バカリズム“編集なしロケ番組”の舞台裏 挑戦的姿勢に隠された入念な“段取り”
2017年05月29日 12:30
芸能
午後1時30分。小雨が降る中でリハーサル撮影がスタート。撮影は映像のブレを防ぐためステディカメラと呼ばれる特殊カメラによって行われ、カメラマンは機材が取り付けられたベストを着用して街を歩く。このステディカメラ、映画の撮影などで使用されることが多く、ロケ番組で使われることは非常に珍しい。重さは約20キロあり、これを担ぎながら30分間歩くとカメラマンの腰には相当の負担がかかるそうだ。
リハーサルでは今回のロケで取り上げる名店、おすすめスポットなど計15カ所を本番同様に撮影。テレビカメラを前に緊張する商店街の人々を、「間違っても大丈夫ですよ」「最高の笑顔ありがとうございます!」と撮影クルーがリラックスさせていた。また、途中で登場する小学校低学年ぐらいの男の子には「心の中で1、2と数えてからセリフを言おうか」とスタッフが丁寧に“演技指導”。第1回「西荻窪編」(4月3日)の放送でバカリズムが「劇団みたい」とVTRの感想を語っていたが、まさにその言葉通りの光景だった。

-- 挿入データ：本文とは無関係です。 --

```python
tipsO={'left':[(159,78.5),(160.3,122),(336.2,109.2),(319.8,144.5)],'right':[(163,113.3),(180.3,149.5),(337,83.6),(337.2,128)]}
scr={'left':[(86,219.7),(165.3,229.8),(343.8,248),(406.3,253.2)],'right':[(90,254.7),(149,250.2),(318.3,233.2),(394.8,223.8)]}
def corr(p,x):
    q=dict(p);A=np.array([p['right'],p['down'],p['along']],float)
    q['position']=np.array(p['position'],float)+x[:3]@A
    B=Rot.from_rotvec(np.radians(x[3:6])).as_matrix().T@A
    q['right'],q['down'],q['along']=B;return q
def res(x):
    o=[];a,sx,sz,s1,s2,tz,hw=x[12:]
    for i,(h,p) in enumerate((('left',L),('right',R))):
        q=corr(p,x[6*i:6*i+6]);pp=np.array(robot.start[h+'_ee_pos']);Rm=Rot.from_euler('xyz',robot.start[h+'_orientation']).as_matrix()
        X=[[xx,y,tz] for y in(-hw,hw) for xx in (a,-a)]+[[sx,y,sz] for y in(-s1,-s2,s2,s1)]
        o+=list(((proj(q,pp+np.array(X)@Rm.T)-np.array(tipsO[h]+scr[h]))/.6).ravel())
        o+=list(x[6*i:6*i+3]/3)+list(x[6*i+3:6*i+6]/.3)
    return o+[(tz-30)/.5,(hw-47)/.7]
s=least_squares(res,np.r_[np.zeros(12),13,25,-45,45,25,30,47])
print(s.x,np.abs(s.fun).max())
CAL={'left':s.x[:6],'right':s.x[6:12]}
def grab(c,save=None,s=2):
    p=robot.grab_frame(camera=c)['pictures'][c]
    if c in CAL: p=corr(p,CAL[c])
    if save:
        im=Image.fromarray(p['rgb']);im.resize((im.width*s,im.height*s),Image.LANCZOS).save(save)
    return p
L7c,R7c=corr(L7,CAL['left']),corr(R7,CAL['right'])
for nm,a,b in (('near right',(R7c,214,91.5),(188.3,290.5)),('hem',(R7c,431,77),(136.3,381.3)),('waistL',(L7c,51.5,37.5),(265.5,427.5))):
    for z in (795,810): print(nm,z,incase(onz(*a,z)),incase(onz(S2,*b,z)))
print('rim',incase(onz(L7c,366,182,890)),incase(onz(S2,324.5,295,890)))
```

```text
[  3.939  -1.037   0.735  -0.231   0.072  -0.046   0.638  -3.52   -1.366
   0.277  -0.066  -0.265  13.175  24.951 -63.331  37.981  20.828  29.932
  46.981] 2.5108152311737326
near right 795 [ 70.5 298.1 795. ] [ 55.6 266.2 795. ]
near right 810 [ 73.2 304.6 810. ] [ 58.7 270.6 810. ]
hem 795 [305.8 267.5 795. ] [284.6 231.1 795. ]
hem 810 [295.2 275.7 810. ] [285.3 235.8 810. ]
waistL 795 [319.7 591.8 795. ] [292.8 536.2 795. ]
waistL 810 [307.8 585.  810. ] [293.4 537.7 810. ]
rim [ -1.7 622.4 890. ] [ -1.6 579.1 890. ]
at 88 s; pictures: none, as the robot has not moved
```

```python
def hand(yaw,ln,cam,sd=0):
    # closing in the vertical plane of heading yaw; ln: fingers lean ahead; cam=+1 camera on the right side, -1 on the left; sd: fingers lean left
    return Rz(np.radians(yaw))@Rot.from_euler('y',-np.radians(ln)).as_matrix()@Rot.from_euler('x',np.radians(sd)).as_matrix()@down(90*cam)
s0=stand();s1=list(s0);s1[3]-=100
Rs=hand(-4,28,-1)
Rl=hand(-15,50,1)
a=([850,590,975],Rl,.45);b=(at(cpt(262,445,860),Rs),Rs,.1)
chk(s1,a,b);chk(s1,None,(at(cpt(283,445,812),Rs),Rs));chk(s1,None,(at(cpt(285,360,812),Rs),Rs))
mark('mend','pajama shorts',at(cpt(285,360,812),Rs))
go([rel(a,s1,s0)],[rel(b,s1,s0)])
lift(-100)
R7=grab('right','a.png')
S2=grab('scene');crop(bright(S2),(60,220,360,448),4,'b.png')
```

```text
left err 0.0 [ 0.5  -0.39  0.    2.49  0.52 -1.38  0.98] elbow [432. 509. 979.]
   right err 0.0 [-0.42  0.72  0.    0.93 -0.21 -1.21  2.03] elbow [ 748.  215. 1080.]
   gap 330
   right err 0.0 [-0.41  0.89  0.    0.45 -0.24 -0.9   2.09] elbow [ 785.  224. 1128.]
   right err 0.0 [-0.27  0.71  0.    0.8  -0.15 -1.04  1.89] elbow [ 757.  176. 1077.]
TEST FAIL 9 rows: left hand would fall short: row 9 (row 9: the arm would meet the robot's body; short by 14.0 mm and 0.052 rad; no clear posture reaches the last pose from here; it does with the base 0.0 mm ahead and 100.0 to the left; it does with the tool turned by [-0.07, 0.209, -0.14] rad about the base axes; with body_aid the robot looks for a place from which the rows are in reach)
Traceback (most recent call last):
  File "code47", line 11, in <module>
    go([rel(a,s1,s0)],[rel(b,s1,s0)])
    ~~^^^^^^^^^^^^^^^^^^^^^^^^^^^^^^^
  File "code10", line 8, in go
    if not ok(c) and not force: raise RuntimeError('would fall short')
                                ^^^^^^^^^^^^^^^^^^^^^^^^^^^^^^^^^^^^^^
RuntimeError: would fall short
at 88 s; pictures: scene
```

午後2時30分にリハーサル撮影が終了。スタッフ全員が集まって本番前の打ち合わせが行われる中、ストップウオッチを手にしたディレクターがVTRの“尺”について議論を交わしていた。「人によって話すスピードも違うので、リハーサルの後に急きょセリフを削ることもあります。やはり、皆さんカメラが来ると普段とは違いますからね」と語るのは番組プロデューサーで、テレビ東京制作局の荻野和人氏。「若いディレクターが担当した回では尺の計算を失敗したんです。30分に収めるために早送りを多用したのですが、あの回は我々も勉強になりました」と“失敗談”を明かす。
打ち合わせの結果、少し尺がオーバーしているという判断が下された。本番直前にもかかわらず、あるシーンがカットされることに。収録後に編集ができないため、撮影現場で編集作業が行われた形だ。

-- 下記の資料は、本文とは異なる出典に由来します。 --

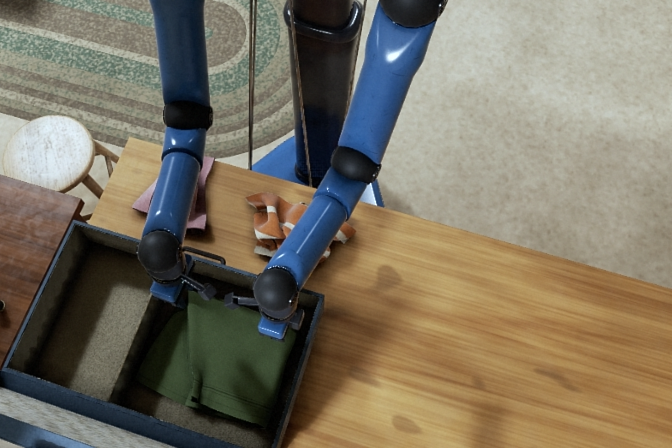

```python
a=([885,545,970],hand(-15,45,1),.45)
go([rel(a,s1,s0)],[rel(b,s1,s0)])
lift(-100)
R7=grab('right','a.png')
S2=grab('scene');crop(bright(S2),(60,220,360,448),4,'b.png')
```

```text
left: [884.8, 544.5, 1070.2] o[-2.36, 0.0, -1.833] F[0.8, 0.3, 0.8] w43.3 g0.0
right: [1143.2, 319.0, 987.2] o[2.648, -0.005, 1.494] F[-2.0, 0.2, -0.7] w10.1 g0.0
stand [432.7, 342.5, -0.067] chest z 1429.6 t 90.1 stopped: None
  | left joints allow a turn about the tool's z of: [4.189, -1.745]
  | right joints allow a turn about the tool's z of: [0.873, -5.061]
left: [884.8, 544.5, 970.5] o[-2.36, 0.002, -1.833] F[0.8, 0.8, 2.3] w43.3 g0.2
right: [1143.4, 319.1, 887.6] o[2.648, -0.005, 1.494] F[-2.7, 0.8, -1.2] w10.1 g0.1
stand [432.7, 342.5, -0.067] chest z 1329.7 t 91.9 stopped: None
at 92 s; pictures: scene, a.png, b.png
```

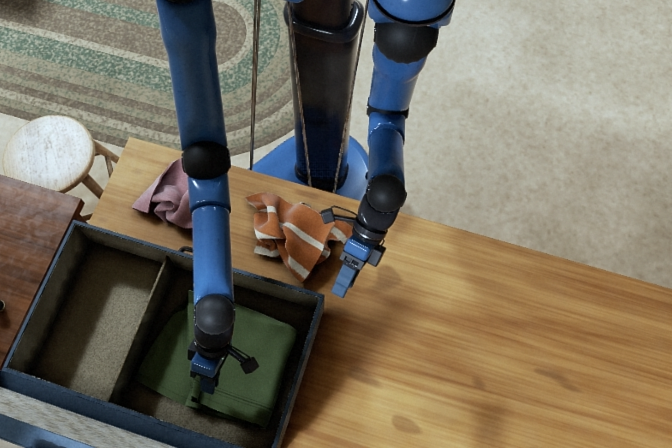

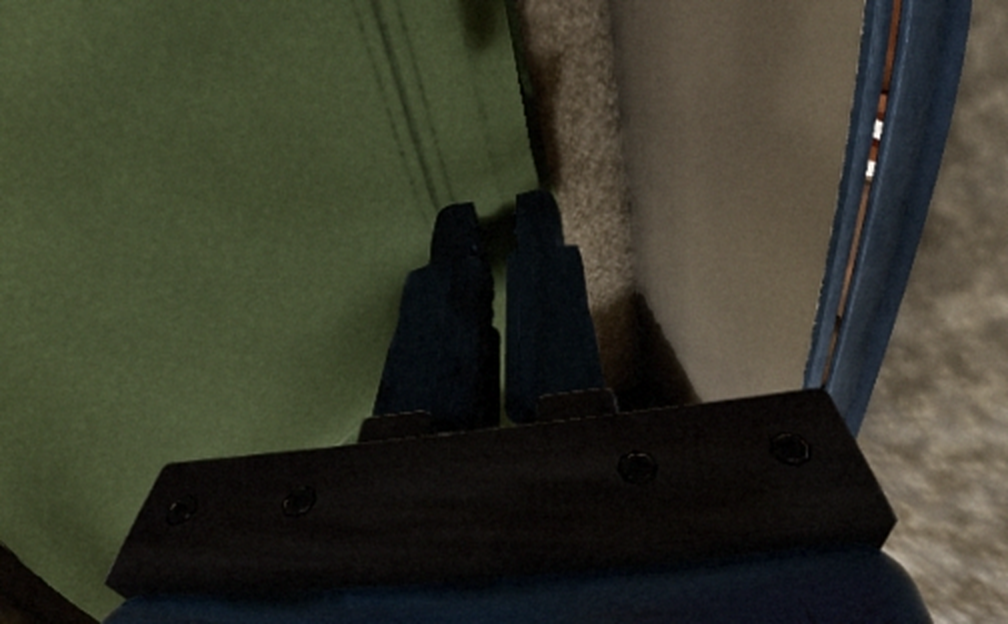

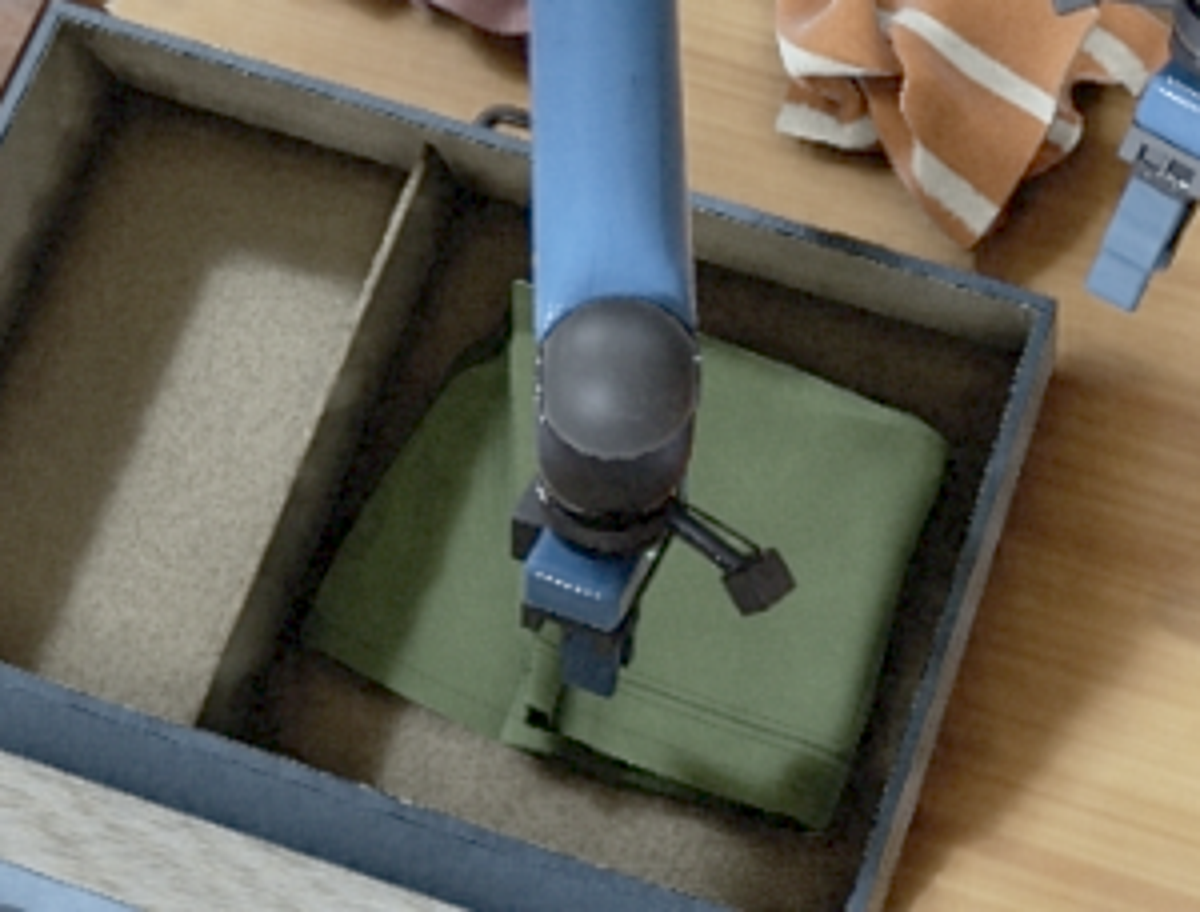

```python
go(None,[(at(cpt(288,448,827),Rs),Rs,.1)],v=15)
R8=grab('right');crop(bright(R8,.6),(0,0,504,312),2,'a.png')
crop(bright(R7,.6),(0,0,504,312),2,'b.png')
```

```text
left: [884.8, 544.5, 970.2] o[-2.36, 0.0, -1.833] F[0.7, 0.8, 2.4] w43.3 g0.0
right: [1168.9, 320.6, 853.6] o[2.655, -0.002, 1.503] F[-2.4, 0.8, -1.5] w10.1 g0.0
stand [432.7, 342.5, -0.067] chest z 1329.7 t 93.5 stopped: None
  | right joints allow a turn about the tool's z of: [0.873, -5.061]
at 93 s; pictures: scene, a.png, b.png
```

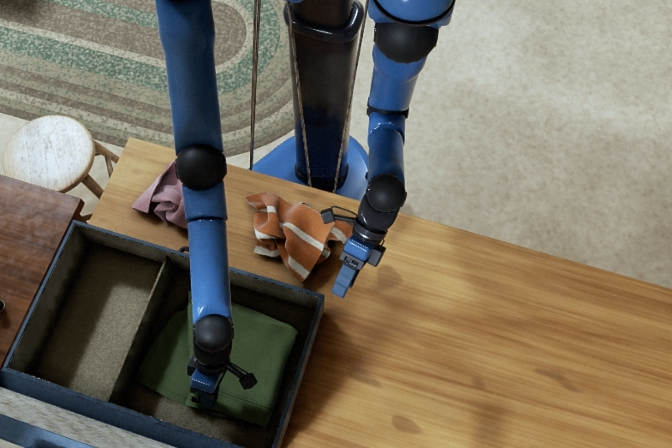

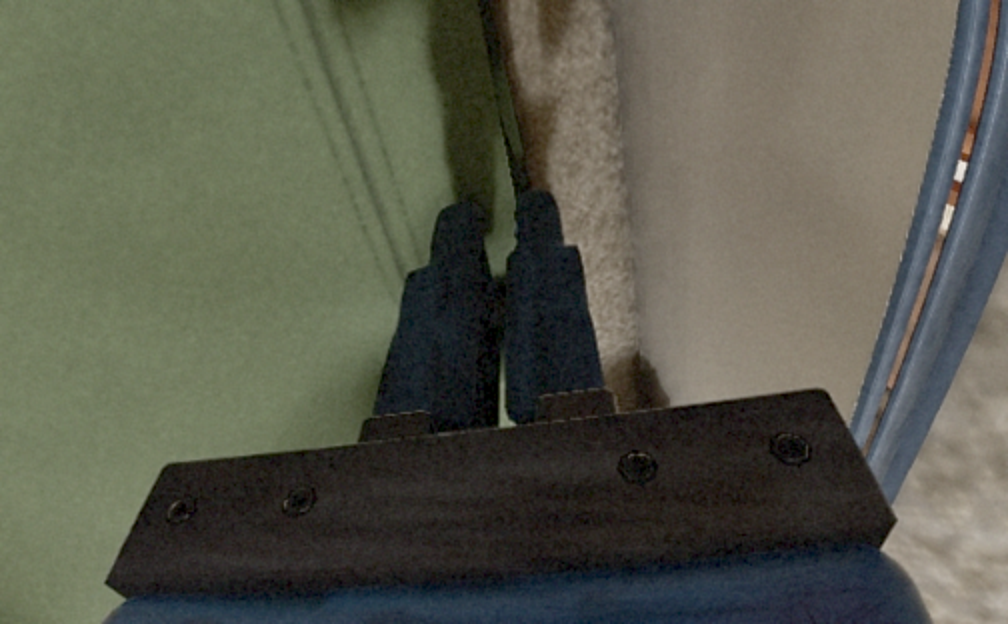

撮影日までの準備も入念。あるスタッフによると、少なくとも10回は下見のために商店街を訪れているという。「撮影中に何か起こったときにフォローしてくれるタレントさんもいませんし、少ない人数で60〜70人の出演者をまとめないといけない。スタッフ一人一人の役割がすごく大きいですね」と苦労を語る。
打ち合わせを終え、午後3時15分に本番撮影がスタート…といきたいところだったが、雨足が強くなったためスタート地点の商店街入り口でしばらく待機することに。撮影が悪天候に見舞われたのは今回が初めてなのだとか。

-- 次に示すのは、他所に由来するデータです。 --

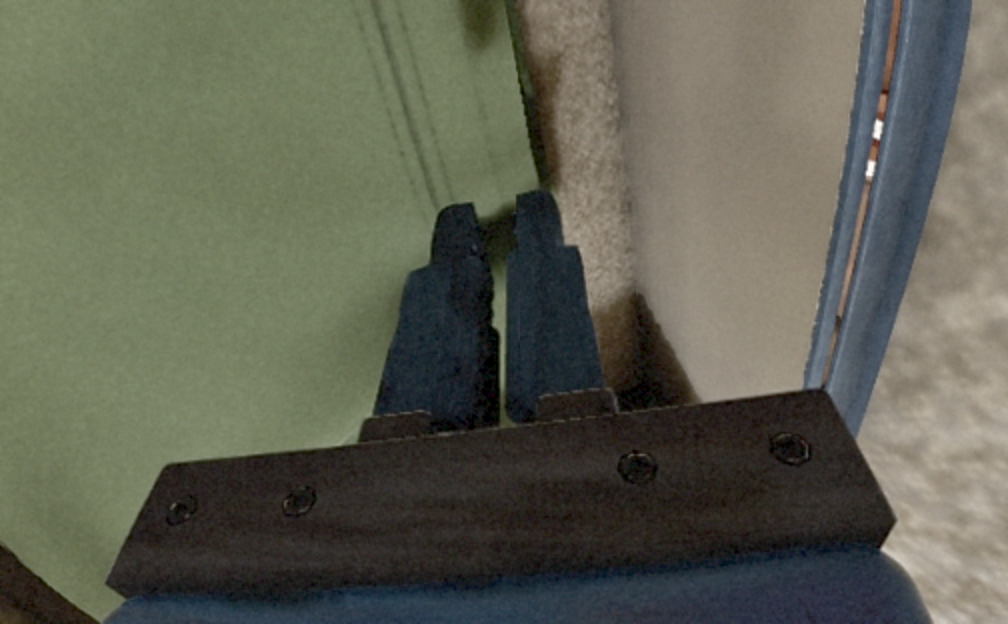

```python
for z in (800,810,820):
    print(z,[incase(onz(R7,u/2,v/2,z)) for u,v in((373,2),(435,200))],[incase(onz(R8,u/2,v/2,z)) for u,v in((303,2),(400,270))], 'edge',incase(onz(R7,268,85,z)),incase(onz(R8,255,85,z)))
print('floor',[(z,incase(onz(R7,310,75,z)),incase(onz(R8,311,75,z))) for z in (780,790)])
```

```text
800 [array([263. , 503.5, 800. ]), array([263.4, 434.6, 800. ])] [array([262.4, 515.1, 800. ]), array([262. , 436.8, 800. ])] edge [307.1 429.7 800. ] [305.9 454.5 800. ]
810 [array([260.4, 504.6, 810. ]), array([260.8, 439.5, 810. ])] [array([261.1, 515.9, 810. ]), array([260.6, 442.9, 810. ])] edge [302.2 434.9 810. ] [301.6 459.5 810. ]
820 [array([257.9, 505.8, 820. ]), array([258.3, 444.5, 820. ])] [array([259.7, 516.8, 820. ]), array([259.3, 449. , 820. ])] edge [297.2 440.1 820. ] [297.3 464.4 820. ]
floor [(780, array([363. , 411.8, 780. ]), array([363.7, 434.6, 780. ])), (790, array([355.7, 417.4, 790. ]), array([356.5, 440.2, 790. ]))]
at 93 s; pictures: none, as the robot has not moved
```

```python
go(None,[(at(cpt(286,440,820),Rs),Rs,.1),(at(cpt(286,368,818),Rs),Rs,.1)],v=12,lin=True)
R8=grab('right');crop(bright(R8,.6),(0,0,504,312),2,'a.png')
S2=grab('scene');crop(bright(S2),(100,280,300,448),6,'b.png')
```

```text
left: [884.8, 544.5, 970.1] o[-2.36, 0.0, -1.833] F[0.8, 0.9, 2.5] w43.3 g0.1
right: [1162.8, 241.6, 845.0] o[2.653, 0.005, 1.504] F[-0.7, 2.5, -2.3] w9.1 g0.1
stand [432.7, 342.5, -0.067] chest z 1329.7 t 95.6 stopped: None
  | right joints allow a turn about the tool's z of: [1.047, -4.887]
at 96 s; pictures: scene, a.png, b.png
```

ロケ中止という最悪の展開も脳裏をよぎったが、幸いにも雨は弱まり、当初の予定からおよそ15分遅れた午後3時30分すぎに本番撮影がスタート。入念な“段取り”の甲斐あって大きなハプニングもなくこの日の撮影は終了し、荻野氏は「満足です。ハプニングが起こることも番組の味ですけど、味が濃すぎてもいけないので」と“撮れ高”に充実の表情を浮かべていた。
30分長回しの映像をほぼノーカット放送。一見いい加減にも思える斬新な試みの裏側には、番組スタッフの入念な下準備が隠されていた。